Rebuilding Carburetors – 1999 Nighthawk 750

Part 4: Carburetor Combination

The carburetors are shiny clean and reassembled. In this post, I will explain how to put them back together.

As a reminder, this is the order in which the carbs go back together:


You may have wondered what all the extra o-rings in your carburetor kits are for – they go on the joint pipes that connect the carburetors to each other. If you haven’t done so, remove the old o-rings from the joints and install the new ones. In the photo below, I already installed the new o-rings (red arrows).


If you take a closer look at the pile of old o-rings, you’ll see many of them broke when I tried to remove them. The rubber had practically turned into hard plastic over the course of 16 years.

Okay, now that that’s done, it’s time to combine carb #1 and carb #2. Start by installing two-way fuel joint pipe (1), the three-way air vent pipe (2), and the thrust spring (3) between carb #1 and #2.

Honda Service Manual - 91-99 CB750

Once the joints are in place and the carbs are connected, install the synchronization spring (4) – the fat spring and the synchronization screw go into the top of the bracket, the skinny spring goes in between the two brackets:


Don’t worry about the position of the synchronization screws for now, just make sure they are seated securely. You’ll adjust the screws during the carb synchronization process – when the carbs are back on the bike.

Next, combine carbs #3 and #4 the exact same way: two-way fuel joint pipe (6), the three-way air vent pipe (7), the thrust spring (8), and the synchronization spring (9).

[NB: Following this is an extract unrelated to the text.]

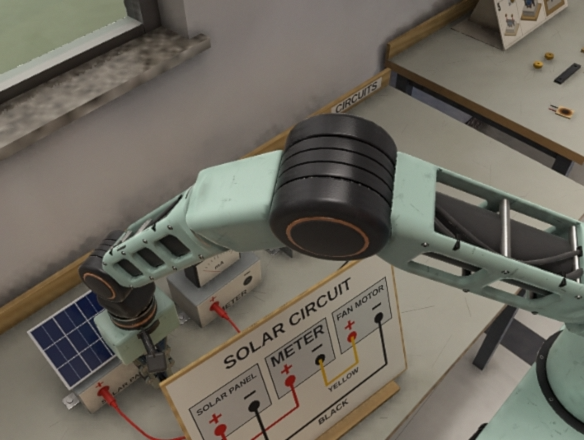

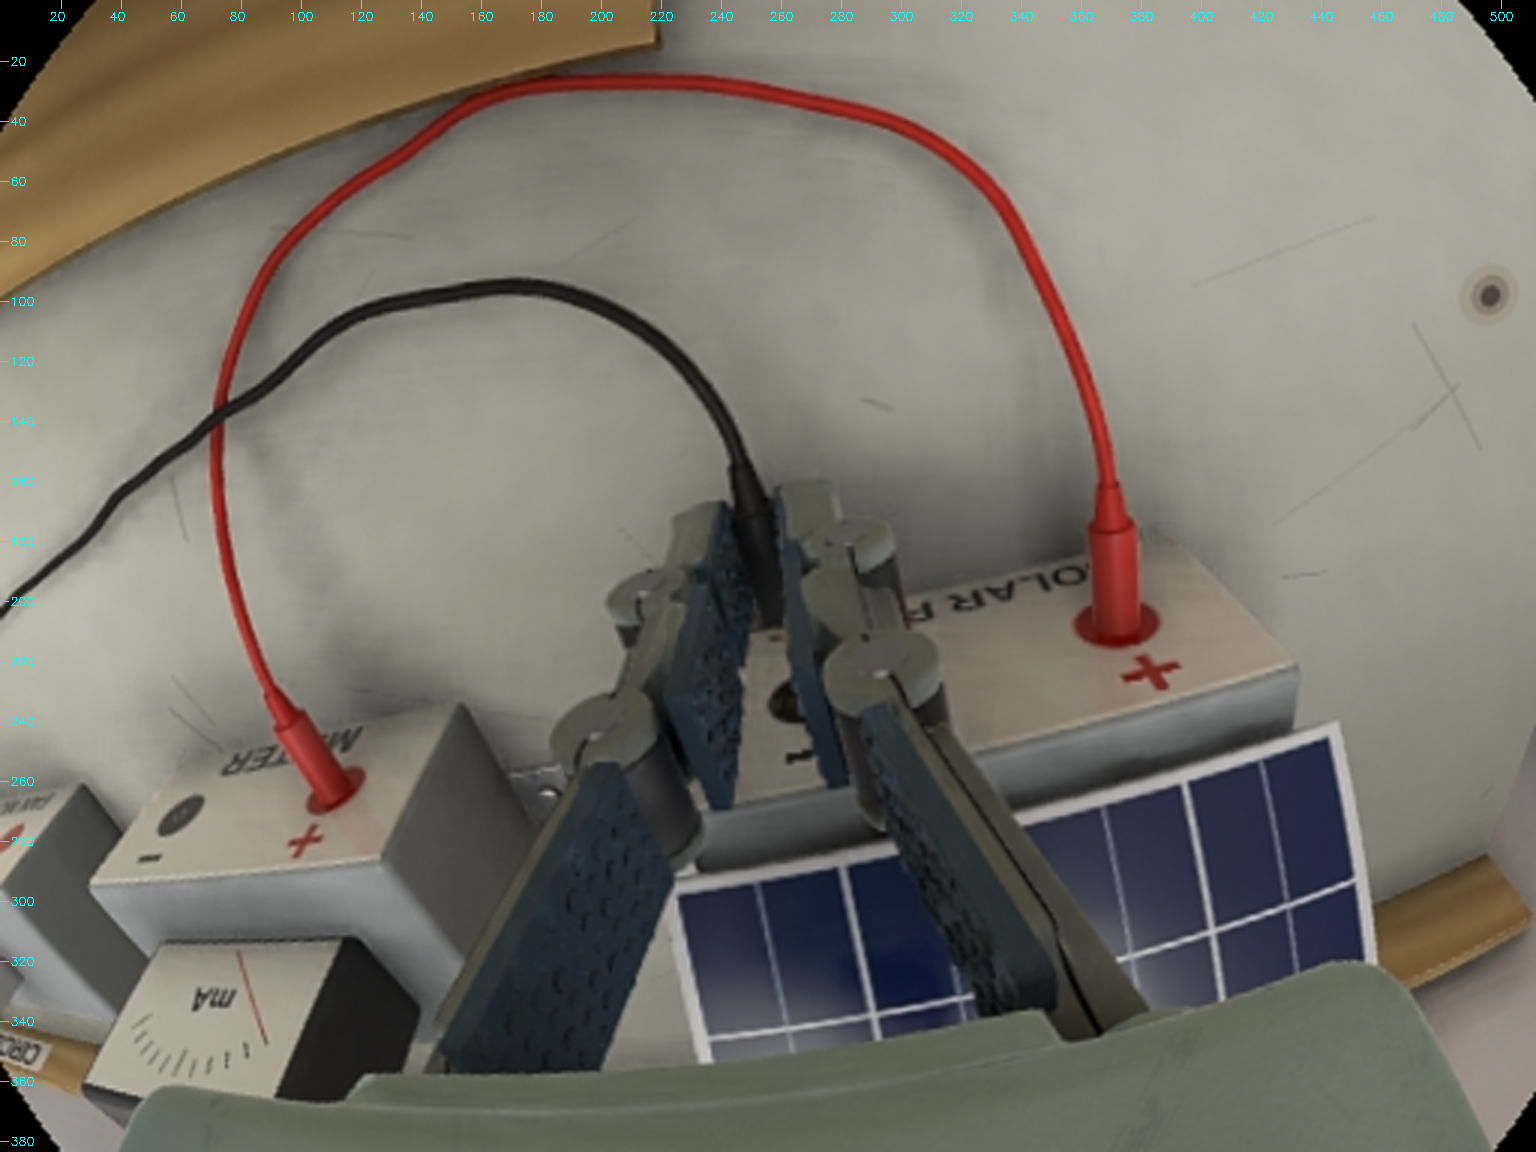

Honda Service Manual - 91-99 CB750

Next, it’s time to connect the two carb pairs. Start with the three-way joint between carb #2 and #3 (also see schematic above), then install the front bracket and screws loosely. Place the carbs on a flat surface with the front side facing up. Press them together carefully and tighten the front bracket screws in the sequence shown below in two or three steps to prevent carburetor misalignment.


Install the rear bracket and screws the same way – following the order below:


Almost done! All that’s left is the installation of the starting enrichment valve (choke) arms and shaft. Slide the arms onto the valves and push the shaft through the arms and the designated hole in each carb.img_1411a

The arm for carb #3 is also the bracket for the choke cable. It comes with a little spring – check out the photo below to make sure you install the spring correctly. The extension on the spring hooks into the side of the arm (yellow arrow):


Once the shaft is installed, tighten the arm screws to lock the shaft into position.

Done! Your carbs should now look something like this:



And just like that, they’re ready to go back on the bike.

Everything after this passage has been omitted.